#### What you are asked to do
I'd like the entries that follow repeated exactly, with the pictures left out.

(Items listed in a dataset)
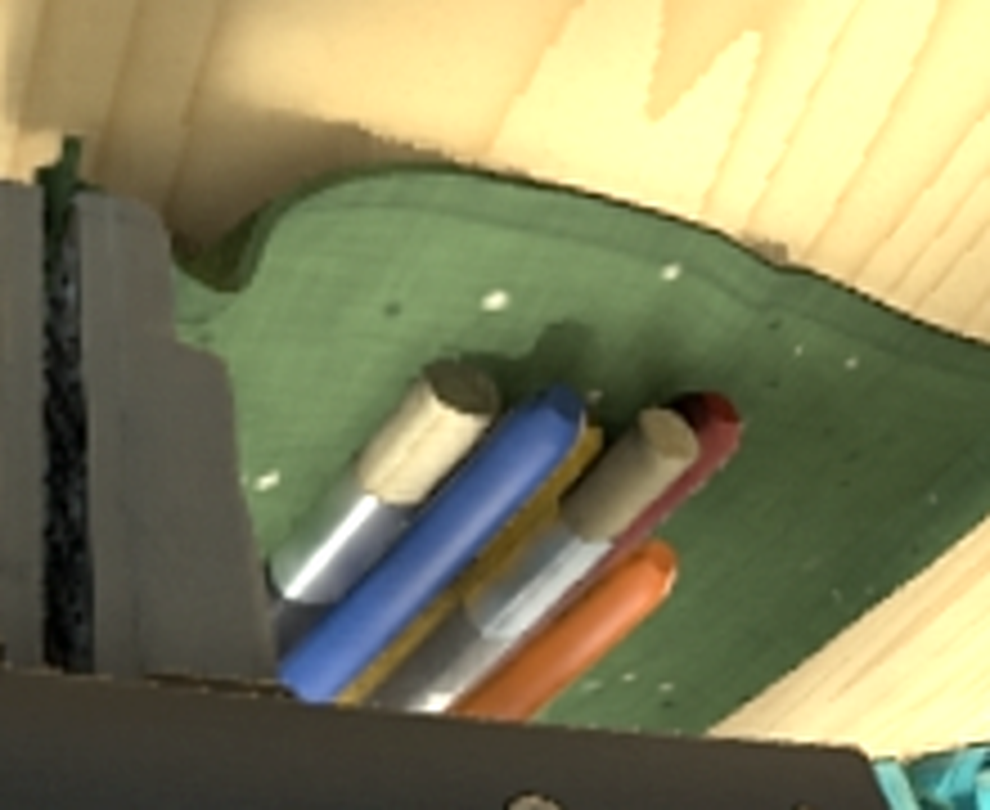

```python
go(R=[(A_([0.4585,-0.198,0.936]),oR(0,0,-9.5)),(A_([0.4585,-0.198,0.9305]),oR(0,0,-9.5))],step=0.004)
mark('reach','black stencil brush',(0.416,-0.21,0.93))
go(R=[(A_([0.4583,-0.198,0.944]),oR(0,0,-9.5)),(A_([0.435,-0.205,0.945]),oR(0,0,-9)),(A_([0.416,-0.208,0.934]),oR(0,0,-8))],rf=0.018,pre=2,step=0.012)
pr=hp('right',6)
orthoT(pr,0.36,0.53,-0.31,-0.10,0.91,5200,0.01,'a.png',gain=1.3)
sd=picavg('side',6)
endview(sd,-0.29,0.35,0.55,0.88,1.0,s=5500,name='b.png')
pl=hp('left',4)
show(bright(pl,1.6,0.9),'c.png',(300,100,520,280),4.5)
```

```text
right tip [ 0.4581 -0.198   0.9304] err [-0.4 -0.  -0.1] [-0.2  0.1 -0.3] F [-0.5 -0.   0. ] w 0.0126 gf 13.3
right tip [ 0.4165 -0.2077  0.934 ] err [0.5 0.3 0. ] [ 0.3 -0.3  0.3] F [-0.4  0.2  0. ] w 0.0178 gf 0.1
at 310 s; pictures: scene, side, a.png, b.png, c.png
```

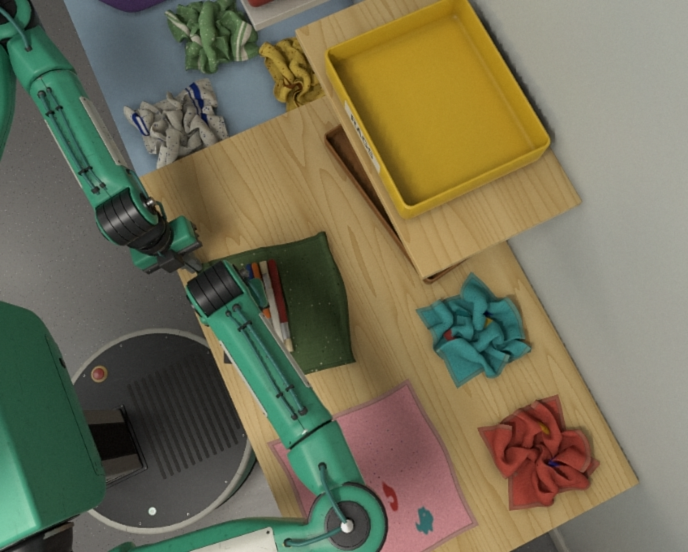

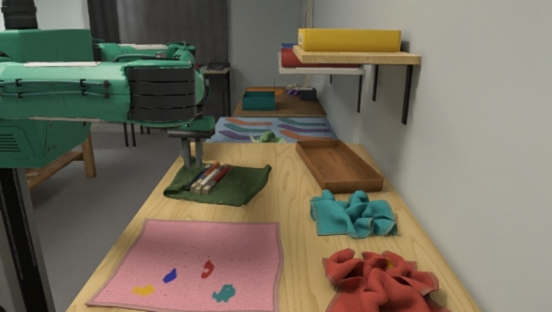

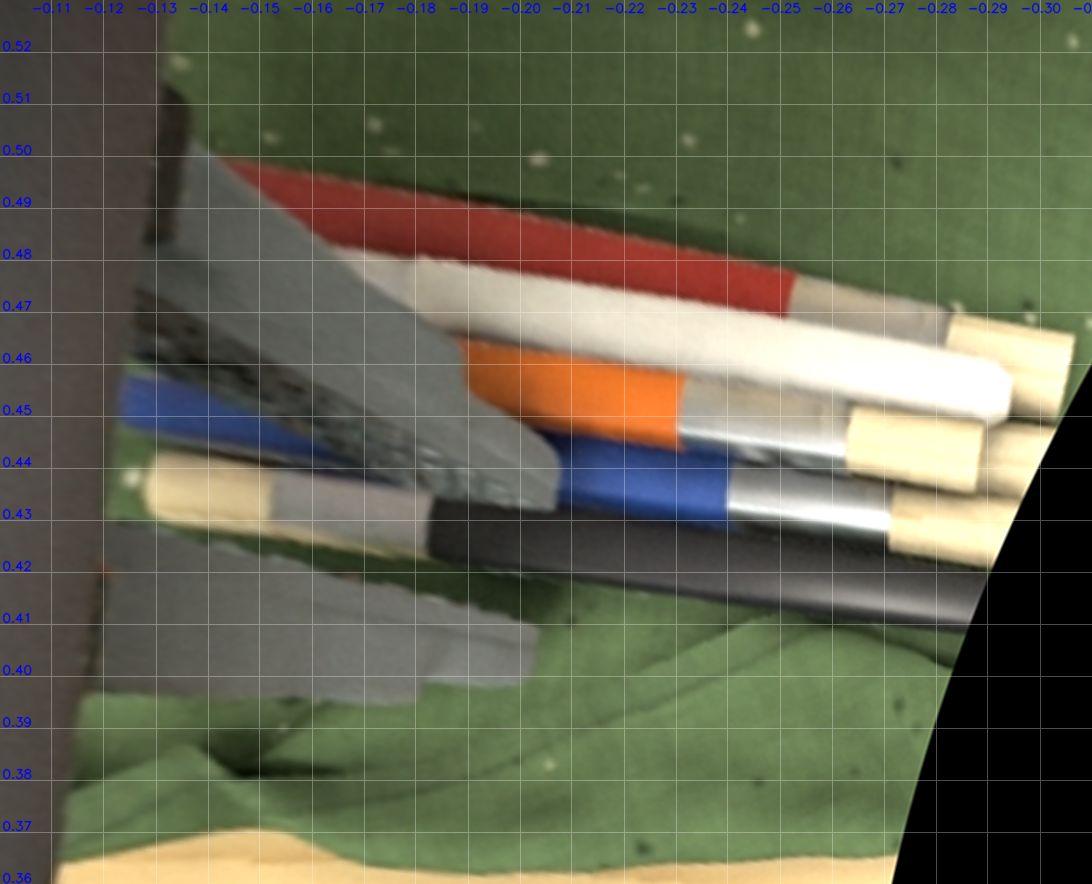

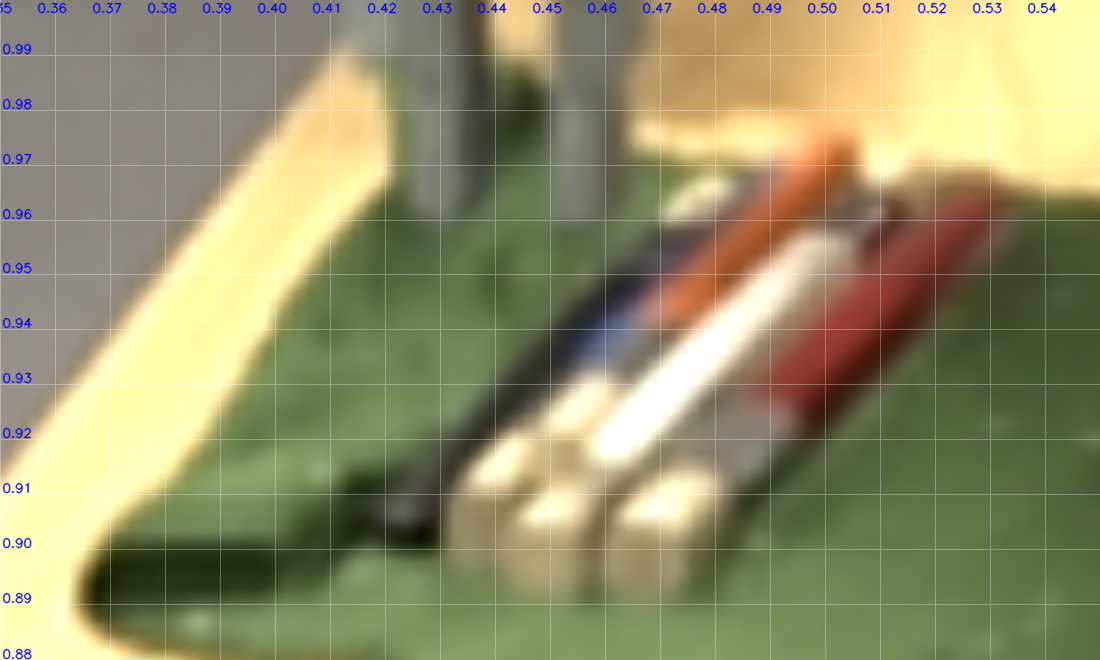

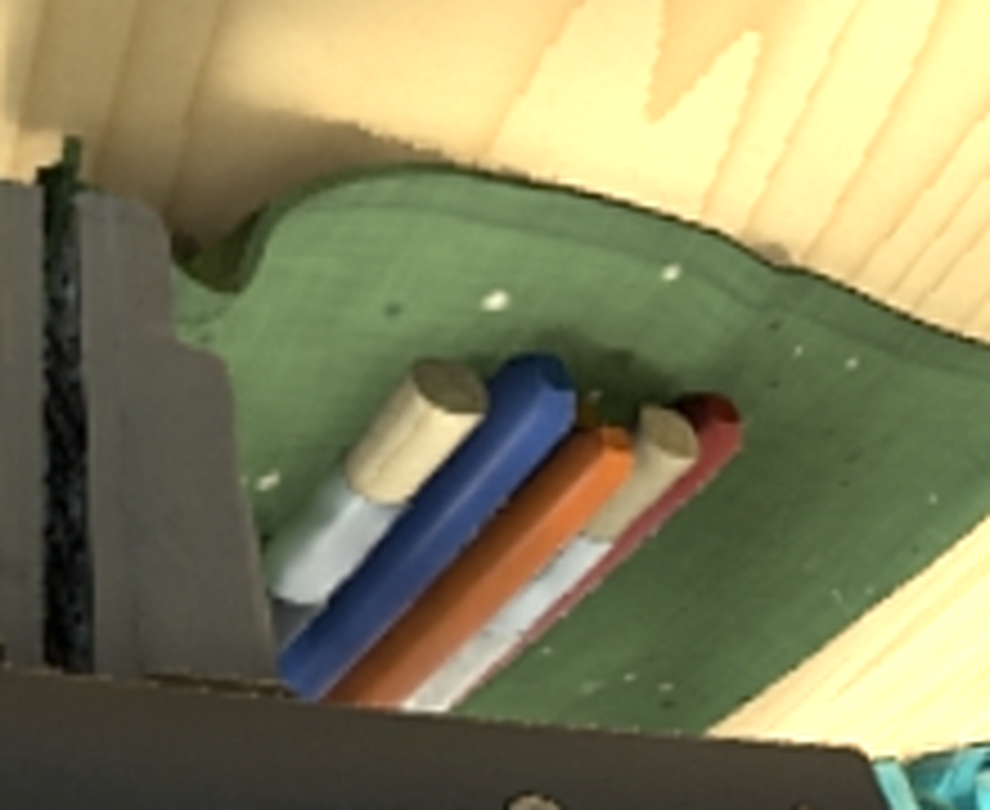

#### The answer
```python
go(R=[(A_([0.4585,-0.198,0.936]),oR(0,0,-9.5)),(A_([0.4585,-0.198,0.9305]),oR(0,0,-9.5))],step=0.004)
mark('reach','black stencil brush',(0.416,-0.21,0.93))
go(R=[(A_([0.4583,-0.198,0.944]),oR(0,0,-9.5)),(A_([0.435,-0.205,0.945]),oR(0,0,-9)),(A_([0.416,-0.208,0.934]),oR(0,0,-8))],rf=0.018,pre=2,step=0.012)
pr=hp('right',6)
orthoT(pr,0.36,0.53,-0.31,-0.10,0.91,5200,0.01,'a.png',gain=1.3)
sd=picavg('side',6)
endview(sd,-0.29,0.35,0.55,0.88,1.0,s=5500,name='b.png')
pl=hp('left',4)
show(bright(pl,1.6,0.9),'c.png',(300,100,520,280),4.5)
```

```text
right tip [ 0.4581 -0.198   0.9304] err [-0.4 -0.  -0.1] [-0.2  0.1 -0.3] F [-0.5 -0.   0. ] w 0.0126 gf 13.3
right tip [ 0.4165 -0.2077  0.934 ] err [0.5 0.3 0. ] [ 0.3 -0.3  0.3] F [-0.4  0.2  0. ] w 0.0178 gf 0.1
at 310 s; pictures: scene, side, a.png, b.png, c.png
```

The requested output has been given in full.